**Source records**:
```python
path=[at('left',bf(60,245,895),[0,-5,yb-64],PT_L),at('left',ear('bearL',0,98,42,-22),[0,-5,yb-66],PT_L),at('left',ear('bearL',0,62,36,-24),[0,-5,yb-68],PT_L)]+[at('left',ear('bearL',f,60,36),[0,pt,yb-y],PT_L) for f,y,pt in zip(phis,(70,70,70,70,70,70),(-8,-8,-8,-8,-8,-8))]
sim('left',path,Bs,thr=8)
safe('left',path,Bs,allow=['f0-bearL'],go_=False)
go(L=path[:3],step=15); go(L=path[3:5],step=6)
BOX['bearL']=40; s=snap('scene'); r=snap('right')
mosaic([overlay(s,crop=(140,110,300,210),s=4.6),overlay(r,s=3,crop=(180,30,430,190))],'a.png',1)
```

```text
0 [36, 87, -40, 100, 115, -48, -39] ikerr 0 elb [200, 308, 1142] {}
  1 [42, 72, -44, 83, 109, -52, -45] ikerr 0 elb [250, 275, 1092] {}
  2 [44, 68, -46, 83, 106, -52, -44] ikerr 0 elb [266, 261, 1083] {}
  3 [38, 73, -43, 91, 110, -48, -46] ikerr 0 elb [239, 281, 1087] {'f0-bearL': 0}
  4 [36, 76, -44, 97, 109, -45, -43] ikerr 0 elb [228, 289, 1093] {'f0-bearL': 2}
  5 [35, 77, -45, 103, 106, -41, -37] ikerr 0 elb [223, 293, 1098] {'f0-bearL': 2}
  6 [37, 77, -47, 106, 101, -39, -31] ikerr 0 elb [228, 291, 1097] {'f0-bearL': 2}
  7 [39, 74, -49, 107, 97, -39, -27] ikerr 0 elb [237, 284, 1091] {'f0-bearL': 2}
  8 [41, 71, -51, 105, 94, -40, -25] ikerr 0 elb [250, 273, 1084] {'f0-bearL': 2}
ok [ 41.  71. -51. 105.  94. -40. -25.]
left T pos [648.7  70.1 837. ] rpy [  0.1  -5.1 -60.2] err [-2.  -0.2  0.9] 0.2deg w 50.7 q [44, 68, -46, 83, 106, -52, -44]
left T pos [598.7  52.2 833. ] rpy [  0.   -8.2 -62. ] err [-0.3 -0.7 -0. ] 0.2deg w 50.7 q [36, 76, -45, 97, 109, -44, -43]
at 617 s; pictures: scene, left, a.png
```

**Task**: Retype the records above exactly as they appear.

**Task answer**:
```python
path=[at('left',bf(60,245,895),[0,-5,yb-64],PT_L),at('left',ear('bearL',0,98,42,-22),[0,-5,yb-66],PT_L),at('left',ear('bearL',0,62,36,-24),[0,-5,yb-68],PT_L)]+[at('left',ear('bearL',f,60,36),[0,pt,yb-y],PT_L) for f,y,pt in zip(phis,(70,70,70,70,70,70),(-8,-8,-8,-8,-8,-8))]
sim('left',path,Bs,thr=8)
safe('left',path,Bs,allow=['f0-bearL'],go_=False)
go(L=path[:3],step=15); go(L=path[3:5],step=6)
BOX['bearL']=40; s=snap('scene'); r=snap('right')
mosaic([overlay(s,crop=(140,110,300,210),s=4.6),overlay(r,s=3,crop=(180,30,430,190))],'a.png',1)
```

```text
0 [36, 87, -40, 100, 115, -48, -39] ikerr 0 elb [200, 308, 1142] {}
  1 [42, 72, -44, 83, 109, -52, -45] ikerr 0 elb [250, 275, 1092] {}
  2 [44, 68, -46, 83, 106, -52, -44] ikerr 0 elb [266, 261, 1083] {}
  3 [38, 73, -43, 91, 110, -48, -46] ikerr 0 elb [239, 281, 1087] {'f0-bearL': 0}
  4 [36, 76, -44, 97, 109, -45, -43] ikerr 0 elb [228, 289, 1093] {'f0-bearL': 2}
  5 [35, 77, -45, 103, 106, -41, -37] ikerr 0 elb [223, 293, 1098] {'f0-bearL': 2}
  6 [37, 77, -47, 106, 101, -39, -31] ikerr 0 elb [228, 291, 1097] {'f0-bearL': 2}
  7 [39, 74, -49, 107, 97, -39, -27] ikerr 0 elb [237, 284, 1091] {'f0-bearL': 2}
  8 [41, 71, -51, 105, 94, -40, -25] ikerr 0 elb [250, 273, 1084] {'f0-bearL': 2}
ok [ 41.  71. -51. 105.  94. -40. -25.]
left T pos [648.7  70.1 837. ] rpy [  0.1  -5.1 -60.2] err [-2.  -0.2  0.9] 0.2deg w 50.7 q [44, 68, -46, 83, 106, -52, -44]
left T pos [598.7  52.2 833. ] rpy [  0.   -8.2 -62. ] err [-0.3 -0.7 -0. ] 0.2deg w 50.7 q [36, 76, -45, 97, 109, -44, -43]
at 617 s; pictures: scene, left, a.png
```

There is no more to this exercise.